Shop Performance During Black Friday From the Administrator’s Point of View

This year’s Black Week is over. At Unity Group, we have another reason to be proud – this year our customers’ stores have again risen to the challenge, handling a total of over 67,000 orders during Black Friday!


When summing up promotional campaigns and profits, remember to account not only for the perspective of sellers, who had to both develop a competitive offer and skilfully conduct promotional campaigns, but also that of the administrators who managed the efficiency of the online store.

For the team of administrators at Unity Group managing servers for many B2C e-commerce platforms, our intensive work began much earlier – weeks before Black Friday we were already prepared for increased shopping traffic from our customers. Here are a few words about the process of preparing for the sales.

Introduction: Setting expectations is crucial

We analysed last year’s Black Friday traffic and then asked teams and customers about their expectations for traffic in their online stores this year. Are any additional marketing campaigns being planned? Are there any promotional activities that may drive sudden peaks in traffic on the website (e.g. TV advertising, influencer recommendations)? How much traffic do they expect during Black Friday?

The answers to questions like these allowed us to define the scale of activities. From our experience we know that websites can experience traffic several times greater than on a typical day. To make sure we can handle it, there are several steps that need to be taken.

Preparation

To meet expected increased data processing needs in all of our websites, we performed intensive routine work including:

  •  Verification of free disk space and preventative enlargement where we expect it to be needed.
  • Verification of free CPU and memory resources and vertical scaling to keep a backup.
  • Optimization of databases, indexes and queries, recovery of space occupied by deleted records (Database Vacuuming).
  • Manually running additional servers for architectures that do not have automatic scaling.
  • For autoscalable architectures – autoscaling testing, verification of indicators triggering autoscaling.
  • Verification of low-level parameters like IOPS for disk operations – is it sufficient? Should the disks be replaced with faster ones? Checking how processor cores are used – will the environments work better when they have faster or slower cores?

Optimisations

Initial database optimization was performed with tools logging queries lasting above a specific number of milliseconds (e.g. pgbadger, mysql slow log). We did this to optimize the most complex and query-overloaded servers. In the second step, using tools registering all queries (e.g. pg_stat_stat_statements), we checked the total time spent by the server handling queries of a specific type. Often you can find database queries with an execution time of hundredths of a second, but the execution of such queries thousands of times per second means speeding up their operation even by just a few milliseconds can release valuable processor cycles. Such optimization may involve both changing the query structure and adding appropriate indexes. Often the benefit is not visible during query execution, but in reducing the number of disk operations – leaving more resources for other queries.

An additional step in database optimization was to verify if there are any redundant, unused indexes.

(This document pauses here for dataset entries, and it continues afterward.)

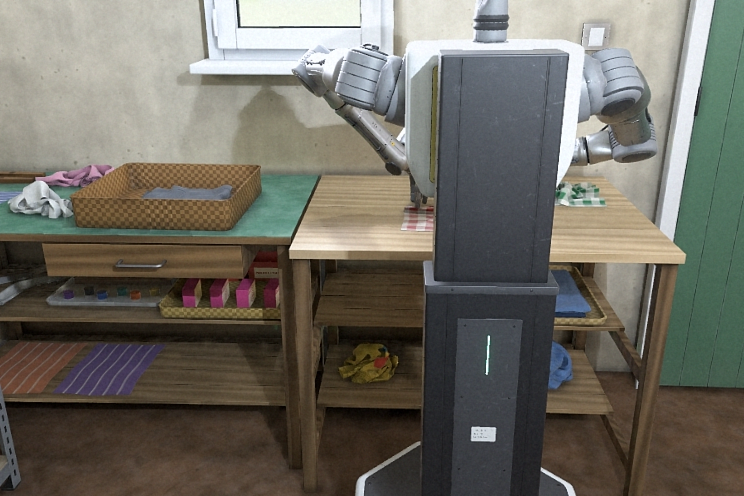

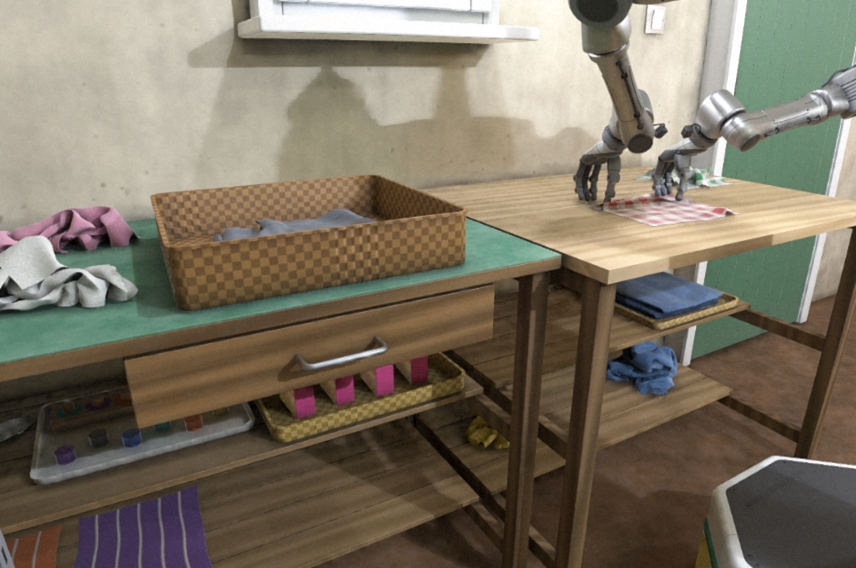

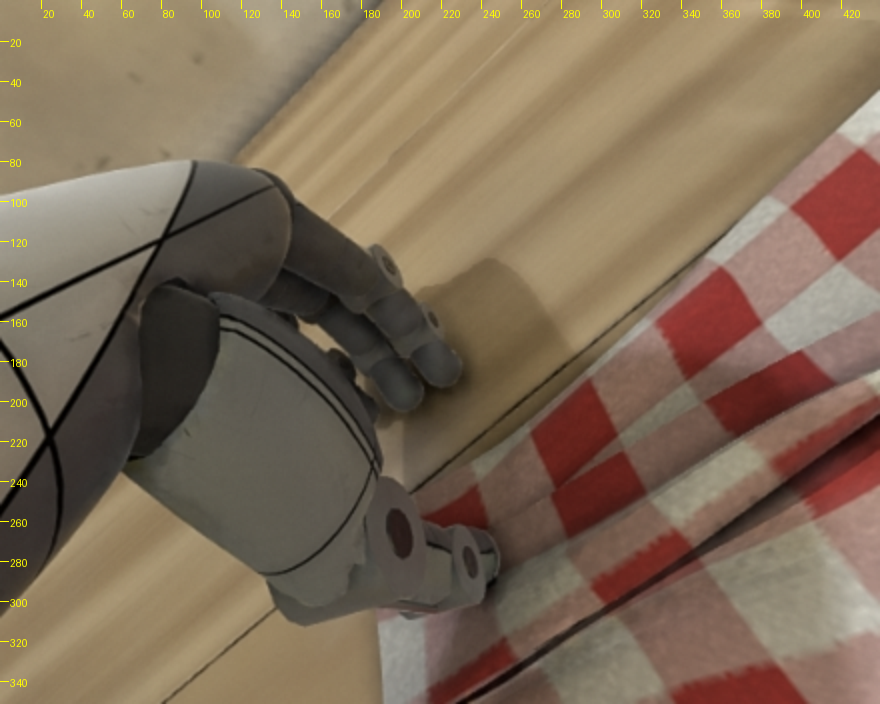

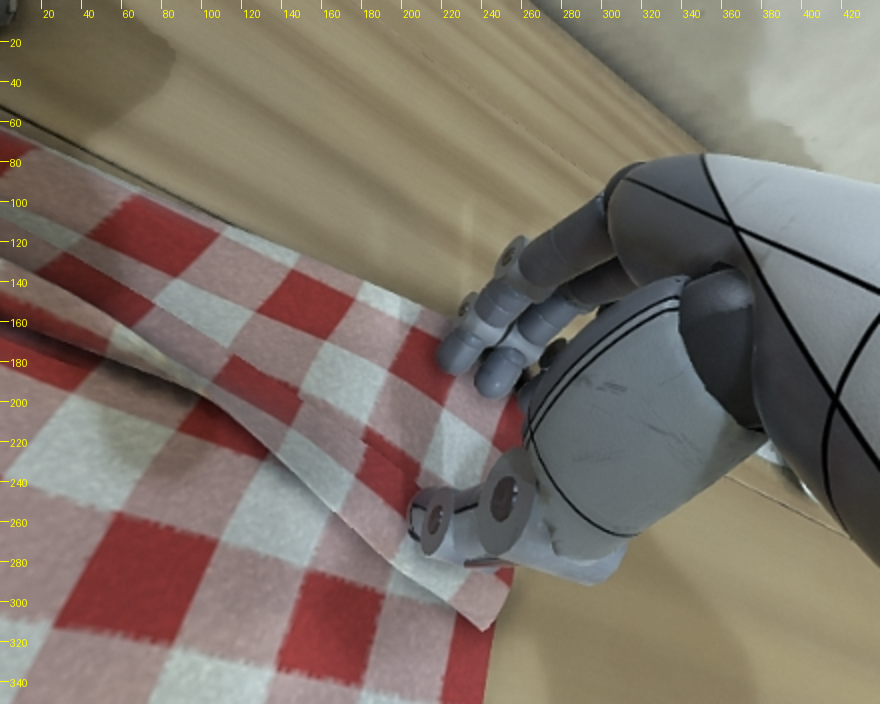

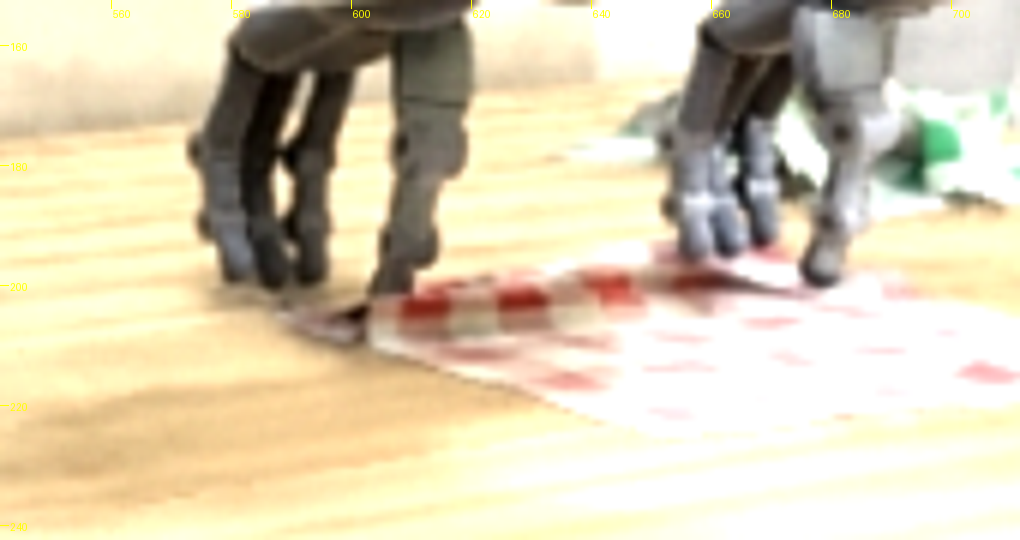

In intensively developed applications, sometimes such indexes are added too high, sometimes the database engine changes the so-called query plan using other indexes added for the purpose of new queries. Regardless of whether the index is used or not, it affects the performance of all write operations, which are an integral part of any ordering process.

Performance tests

Selected sites – especially those that were supposed to survive Black Friday for the first time – were subjected to performance tests. Using appropriately constructed profiles in gatling and jMeter applications, we simulated the movement of an ordinary user browsing the site, adding products to the basket or processing an order. Then we increased the number of simultaneous simulated users to values reaching and exceeding the assumed traffic. All this to verify whether the environment is capable of handling it, and then to determine what the performance limit is and where the bottlenecks are.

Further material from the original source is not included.